Teacher Pear and I met up in a cafe in Bangkok for an afternoon sweet treat. We were talking about how much we loved eating dessert and it let us to an old saying “กินคาวไม่กินหวานสันดานไพร่ gin kaao mâi gin wăan săn-daan prâi/”. People in this generation like to jokingly use it as an excuse to eat more sugar. We found this expression interesting and would like to share with you.
First, let’s have a look at the meaning of the new words;
คาว /kaao/ comes from the full term ‘อาหารคาว /aa-hăan kaao/’ which means ‘meat dish’.
หวาน /wăan/ means ‘sweet’. In this expression it means ‘dessert’.
สันดาน /săn-daan/ means trait or character, but this term is not polite. It is usually used in a negative comment.
ไพร่ /prâi/ means ‘servants or lower-class people’ in the old times.
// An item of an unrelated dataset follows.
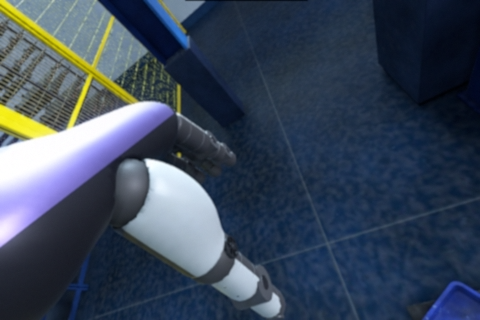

So the entire expression กินคาวไม่กินหวานสันดานไพร่ /gin kaao mâi gin wăan săn-daan prâi/ is the phrase used in the old eras by people in upper social class to look down upon lower-class people that ‘after eating main dish and not having dessert is the character of people from a low social class’. As in the old days sugar was a luxury item and hard to find. Only wealthy people could afford to have it in the kitchen thus poor people didn’t have a chance to eat dessert.
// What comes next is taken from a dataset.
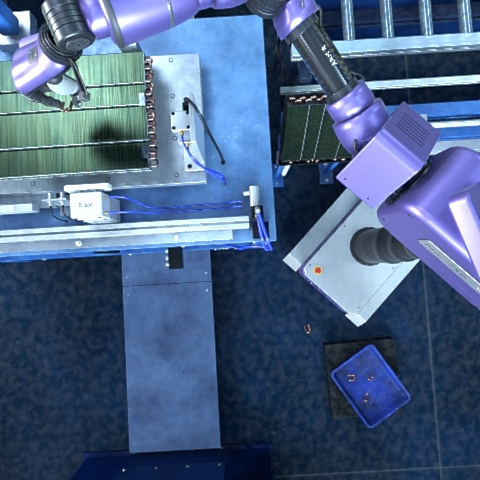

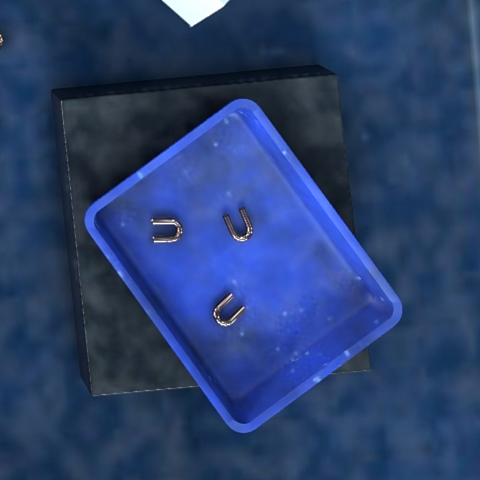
This is not the case in the present time anymore but the expression is still used but in a different manner – it is used to say for fun among friends as a reason to eat dessert even after our stomach is so stuffed! Similar to English expression ‘there is always room for dessert’. 🙂
Since we are in the topic of ‘sweets’ , we would like to talk about a few more interesting Thai idioms that consist of the word หวาน wăan (sweet).
1. ปากหวาน /bpàak wăan/
ปาก /bpàak/ means ‘mouth’. This phrase is used to describe someone who is ‘a sweet talker’.
2. ปากหวานก้นเปรี้ยว /bpàak wăan gôn bprîao/ = He has honey in the mouth and a razor at the girdle.
ก้น /gôn/ = bottom, buttocks
เปรี้ยว /bprîao/ = sour
This expression literally means ‘sweet mouth, sour bottom’. It is used to describe someone who always say sweet things to others but he or she is not sincere. English expression would be ‘He has honey in the mouth and a razor at the girdle.’
3. หวานเป็นลม ขมเป็นยา /wăan bpen lom, kŏm bpen yaa/
ลม /lom/ = wind
ขม /kŏm/ = bitter
ยา /yaa/ = medicine
This Thai idiom comes from Chinese proverb which means ‘bitter pills may have blessed effects’ or ‘A good medicine tastes bitter’. The Thai saying means sweet words are often please ourselves but they are meaningless, while criticism could be useful and bring us to senses.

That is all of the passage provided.